Intégrée au flux de travail, l’IA automatise la collecte et le traitement des données. Libérés des tâches répétitives, les collaborateurs juniors peuvent ainsi se concentrer sur la validation et la vérification des résultats, tandis que les profils plus aguerris se recentrent sur le conseil stratégique, l’analyse de la performance, la planification financière ou fiscale, et l’accompagnement des clients dans leurs prises de décision.
Les cabinets qui adoptent cette approche pourront évoluer vers un rôle de partenaire stratégique, anticipant les besoins et identifiant les opportunités en temps réel. Ce repositionnement permet aussi d’impliquer les jeunes collaborateurs dans des missions à plus forte valeur ajoutée, favorisant leur engagement et leur fidélité envers la profession.
L’ère de la vitesse
Aujourd’hui, les clients s’attendent à ce que leurs demandes soient traitées sans délai, à des conseils proactifs et à des expériences fluides. Les grandes entreprises du numérique comme Amazon ou Uber ont redéfini les standards de rapidité et de service. Les cabinets comptables, même de petite taille, ne peuvent plus ignorer ces nouvelles normes.

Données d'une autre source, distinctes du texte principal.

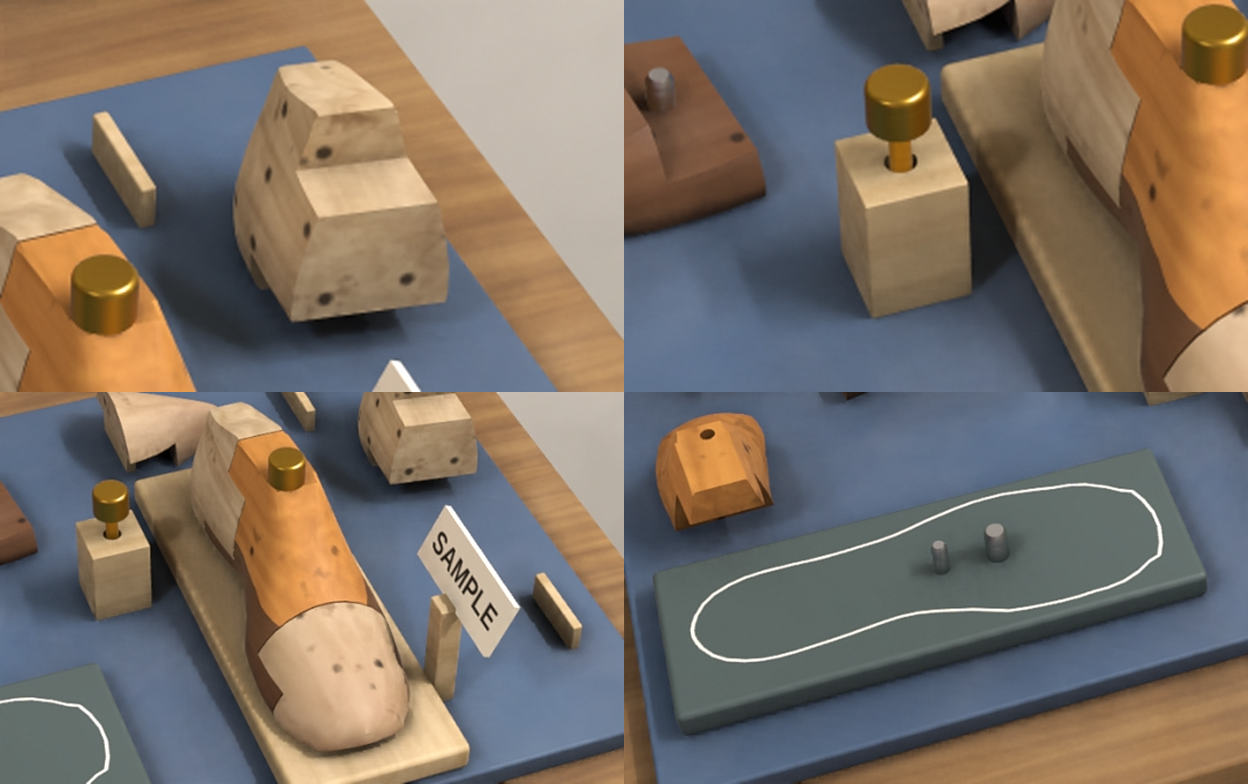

L’IA offre la possibilité de mettre toutes les entreprises sur le même niveau, en permettant à toutes les structures d’opérer avec plus d’efficacité et d’agilité. En automatisant la facturation, la paie ou la gestion des devis, les cabinets peuvent consacrer davantage de temps à la relation client et à la stratégie.
Ainsi, l’adoption de l’IA ne procède pas à un remplacement de l’humain, mais participe à amplifier son rôle. Les cabinets en phase avec cette vision disposent d’un avantage décisif : celui d’attirer les meilleurs talents, de combler les écarts de compétences et redéfinir le futur d’une profession en pleine mutation.